We report three cases of systemic lupus erythematosus (SLE) associated with necrotizing histiocytic lymphadenitis (Kikuchi's disease) and immunologically proven human parvovirus B19 infection. Simultaneous occurrence of SLE and Kikuchi's disease was a characteristic of the three cases. Kikuchi's disease is an uncommon disease that usually affects young women and is characterized by painless unilateral cervical lymph-node enlargement. T-cell regions of affected lymph nodes are exclusively involved with patchy paracortical necrosis surrounded by a polymorphous cell population of histiocytes and macrophages. However, lymphadenopathy in patients with SLE may be histologically indistinguishable from Kikuchi's necrotizing lymphadenitis. The cause of Kikuchi's disease remains uncertain, although infectious agents have been proposed. A positive IgM-specific anti-human parvovirus B19 antibody test in our three cases suggests that B19 can induce a necrotizing histiocytic lymphadenitis and possibly a clinical SLE flare. High-dose (1 mg/kg/day) and medium-dose (0.5 mg/kg/day) oral prednisone was an effective treatment for constitutional and visceral symptoms of Kikuchi's and SLE diseases.

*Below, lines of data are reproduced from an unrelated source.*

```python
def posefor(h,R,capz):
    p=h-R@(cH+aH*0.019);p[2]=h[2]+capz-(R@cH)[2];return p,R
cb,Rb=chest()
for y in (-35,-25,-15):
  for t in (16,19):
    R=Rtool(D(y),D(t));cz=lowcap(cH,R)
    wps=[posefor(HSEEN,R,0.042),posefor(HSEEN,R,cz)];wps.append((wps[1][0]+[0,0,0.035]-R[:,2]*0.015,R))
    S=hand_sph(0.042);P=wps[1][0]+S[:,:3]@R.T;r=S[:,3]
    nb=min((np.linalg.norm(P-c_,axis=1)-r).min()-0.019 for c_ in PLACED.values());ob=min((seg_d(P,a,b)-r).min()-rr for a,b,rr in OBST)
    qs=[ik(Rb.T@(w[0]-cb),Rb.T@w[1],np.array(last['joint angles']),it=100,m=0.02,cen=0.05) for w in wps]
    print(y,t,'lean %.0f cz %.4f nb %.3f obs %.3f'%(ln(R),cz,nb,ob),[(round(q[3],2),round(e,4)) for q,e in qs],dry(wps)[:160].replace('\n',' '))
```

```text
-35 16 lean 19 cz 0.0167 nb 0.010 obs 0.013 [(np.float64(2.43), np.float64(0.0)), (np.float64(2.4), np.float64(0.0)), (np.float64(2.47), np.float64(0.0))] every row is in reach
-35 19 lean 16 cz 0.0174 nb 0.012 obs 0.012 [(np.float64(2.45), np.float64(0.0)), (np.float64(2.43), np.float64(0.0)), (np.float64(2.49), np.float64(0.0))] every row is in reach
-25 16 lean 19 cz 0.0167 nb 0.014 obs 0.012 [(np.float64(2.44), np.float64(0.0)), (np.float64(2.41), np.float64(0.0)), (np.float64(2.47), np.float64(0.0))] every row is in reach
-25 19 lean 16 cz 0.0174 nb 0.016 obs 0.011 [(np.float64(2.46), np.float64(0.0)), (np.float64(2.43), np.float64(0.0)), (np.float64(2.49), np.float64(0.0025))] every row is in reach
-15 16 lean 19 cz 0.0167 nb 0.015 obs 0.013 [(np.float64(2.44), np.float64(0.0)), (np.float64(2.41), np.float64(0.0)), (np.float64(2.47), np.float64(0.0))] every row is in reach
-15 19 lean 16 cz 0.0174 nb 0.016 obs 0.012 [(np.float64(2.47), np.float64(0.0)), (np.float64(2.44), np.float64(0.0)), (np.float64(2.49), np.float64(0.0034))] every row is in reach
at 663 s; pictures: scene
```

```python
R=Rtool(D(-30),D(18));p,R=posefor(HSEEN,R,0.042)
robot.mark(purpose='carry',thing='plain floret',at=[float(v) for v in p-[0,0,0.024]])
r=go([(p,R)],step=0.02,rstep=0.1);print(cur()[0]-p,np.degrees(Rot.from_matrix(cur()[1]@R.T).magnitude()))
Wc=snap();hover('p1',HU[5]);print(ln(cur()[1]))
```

我们报告了3例系统性红斑狼疮(SLE)合并坏死性组织细胞性淋巴结炎(菊池病)且经免疫学证实感染人细小病毒B19的病例。SLE与菊池病同时出现是这3例病例的一个特点。菊池病是一种罕见疾病,通常影响年轻女性,其特征为无痛性单侧颈部淋巴结肿大。受累淋巴结的T细胞区仅出现斑片状副皮质坏死,周围有组织细胞和巨噬细胞组成的多形性细胞群。然而,SLE患者的淋巴结病在组织学上可能与菊池坏死性淋巴结炎难以区分。尽管有人提出了感染因素,但菊池病的病因仍不确定。我们3例病例中IgM特异性抗人细小病毒B19抗体检测呈阳性,提示B19可诱发坏死性组织细胞性淋巴结炎,并可能引发临床SLE病情加重。高剂量(1mg/kg/天)和中等剂量(0.5mg/kg/天)口服泼尼松对菊池病和SLE的全身症状及内脏症状是一种有效的治疗方法。